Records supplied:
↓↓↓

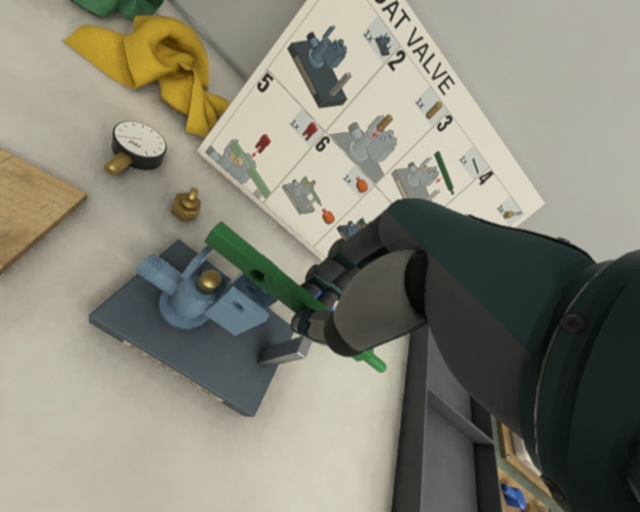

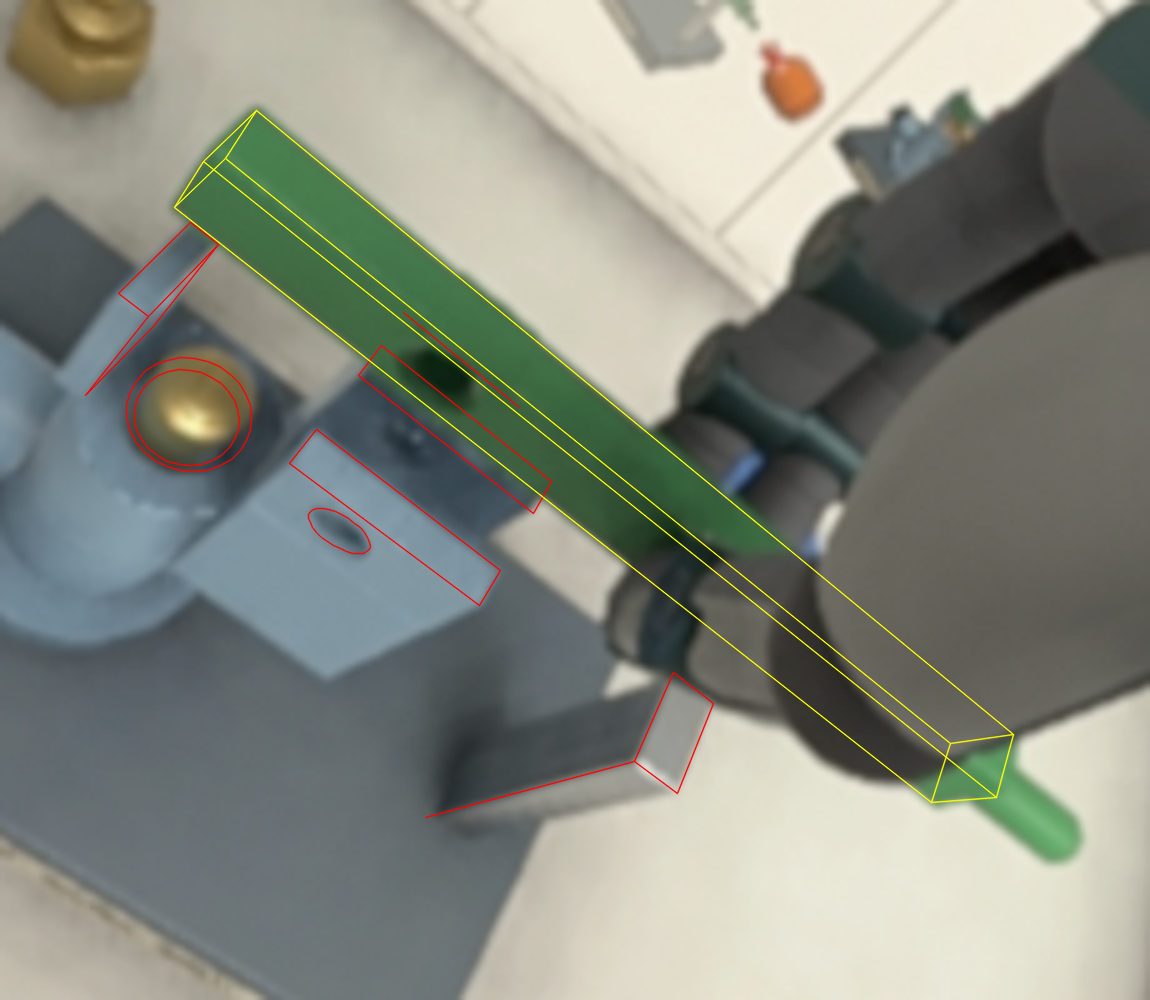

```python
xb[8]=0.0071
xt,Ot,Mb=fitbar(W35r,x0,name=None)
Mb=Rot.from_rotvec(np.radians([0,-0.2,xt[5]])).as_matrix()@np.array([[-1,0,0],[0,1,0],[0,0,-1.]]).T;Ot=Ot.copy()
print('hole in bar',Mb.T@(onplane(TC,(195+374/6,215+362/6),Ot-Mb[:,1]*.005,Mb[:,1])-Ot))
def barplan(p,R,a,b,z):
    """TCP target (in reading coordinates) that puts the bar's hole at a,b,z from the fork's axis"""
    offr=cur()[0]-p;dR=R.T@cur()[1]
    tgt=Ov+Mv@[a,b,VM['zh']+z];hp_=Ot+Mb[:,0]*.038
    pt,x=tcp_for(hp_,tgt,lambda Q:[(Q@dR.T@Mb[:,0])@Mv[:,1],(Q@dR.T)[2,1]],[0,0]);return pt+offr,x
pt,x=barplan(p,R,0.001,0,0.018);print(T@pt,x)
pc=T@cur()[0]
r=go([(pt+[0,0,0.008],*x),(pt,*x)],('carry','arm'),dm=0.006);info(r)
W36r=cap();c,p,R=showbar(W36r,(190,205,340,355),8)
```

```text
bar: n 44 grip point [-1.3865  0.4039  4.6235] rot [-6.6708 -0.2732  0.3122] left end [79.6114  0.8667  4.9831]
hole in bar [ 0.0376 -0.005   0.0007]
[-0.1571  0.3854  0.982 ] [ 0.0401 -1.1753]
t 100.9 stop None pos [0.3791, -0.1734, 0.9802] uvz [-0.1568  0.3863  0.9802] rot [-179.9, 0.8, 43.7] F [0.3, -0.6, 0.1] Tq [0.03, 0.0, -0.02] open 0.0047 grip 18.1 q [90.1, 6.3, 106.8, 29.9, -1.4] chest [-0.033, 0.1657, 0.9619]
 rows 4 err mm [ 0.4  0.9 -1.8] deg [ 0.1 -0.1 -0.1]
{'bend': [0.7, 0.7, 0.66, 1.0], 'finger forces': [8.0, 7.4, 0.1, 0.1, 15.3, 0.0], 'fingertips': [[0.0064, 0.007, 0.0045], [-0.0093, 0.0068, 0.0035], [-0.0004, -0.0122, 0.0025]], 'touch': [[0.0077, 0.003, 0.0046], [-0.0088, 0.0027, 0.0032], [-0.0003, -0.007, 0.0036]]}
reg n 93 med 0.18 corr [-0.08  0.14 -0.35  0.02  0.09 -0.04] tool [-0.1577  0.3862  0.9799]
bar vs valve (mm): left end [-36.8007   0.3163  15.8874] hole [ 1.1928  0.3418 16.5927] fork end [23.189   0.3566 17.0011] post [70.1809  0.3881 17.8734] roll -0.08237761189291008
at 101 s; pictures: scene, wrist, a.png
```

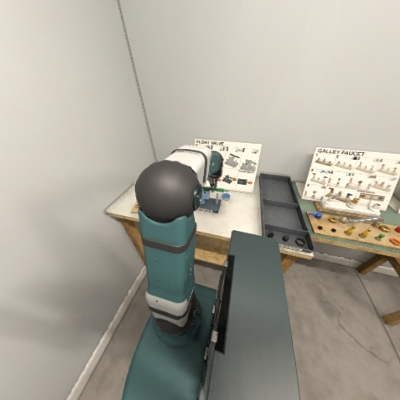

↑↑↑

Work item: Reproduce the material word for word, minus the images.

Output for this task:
```python
xb[8]=0.0071
xt,Ot,Mb=fitbar(W35r,x0,name=None)
Mb=Rot.from_rotvec(np.radians([0,-0.2,xt[5]])).as_matrix()@np.array([[-1,0,0],[0,1,0],[0,0,-1.]]).T;Ot=Ot.copy()
print('hole in bar',Mb.T@(onplane(TC,(195+374/6,215+362/6),Ot-Mb[:,1]*.005,Mb[:,1])-Ot))
def barplan(p,R,a,b,z):
    """TCP target (in reading coordinates) that puts the bar's hole at a,b,z from the fork's axis"""
    offr=cur()[0]-p;dR=R.T@cur()[1]
    tgt=Ov+Mv@[a,b,VM['zh']+z];hp_=Ot+Mb[:,0]*.038
    pt,x=tcp_for(hp_,tgt,lambda Q:[(Q@dR.T@Mb[:,0])@Mv[:,1],(Q@dR.T)[2,1]],[0,0]);return pt+offr,x
pt,x=barplan(p,R,0.001,0,0.018);print(T@pt,x)
pc=T@cur()[0]
r=go([(pt+[0,0,0.008],*x),(pt,*x)],('carry','arm'),dm=0.006);info(r)
W36r=cap();c,p,R=showbar(W36r,(190,205,340,355),8)
```

```text
bar: n 44 grip point [-1.3865  0.4039  4.6235] rot [-6.6708 -0.2732  0.3122] left end [79.6114  0.8667  4.9831]
hole in bar [ 0.0376 -0.005   0.0007]
[-0.1571  0.3854  0.982 ] [ 0.0401 -1.1753]
t 100.9 stop None pos [0.3791, -0.1734, 0.9802] uvz [-0.1568  0.3863  0.9802] rot [-179.9, 0.8, 43.7] F [0.3, -0.6, 0.1] Tq [0.03, 0.0, -0.02] open 0.0047 grip 18.1 q [90.1, 6.3, 106.8, 29.9, -1.4] chest [-0.033, 0.1657, 0.9619]
 rows 4 err mm [ 0.4  0.9 -1.8] deg [ 0.1 -0.1 -0.1]
{'bend': [0.7, 0.7, 0.66, 1.0], 'finger forces': [8.0, 7.4, 0.1, 0.1, 15.3, 0.0], 'fingertips': [[0.0064, 0.007, 0.0045], [-0.0093, 0.0068, 0.0035], [-0.0004, -0.0122, 0.0025]], 'touch': [[0.0077, 0.003, 0.0046], [-0.0088, 0.0027, 0.0032], [-0.0003, -0.007, 0.0036]]}
reg n 93 med 0.18 corr [-0.08  0.14 -0.35  0.02  0.09 -0.04] tool [-0.1577  0.3862  0.9799]
bar vs valve (mm): left end [-36.8007   0.3163  15.8874] hole [ 1.1928  0.3418 16.5927] fork end [23.189   0.3566 17.0011] post [70.1809  0.3881 17.8734] roll -0.08237761189291008
at 101 s; pictures: scene, wrist, a.png
```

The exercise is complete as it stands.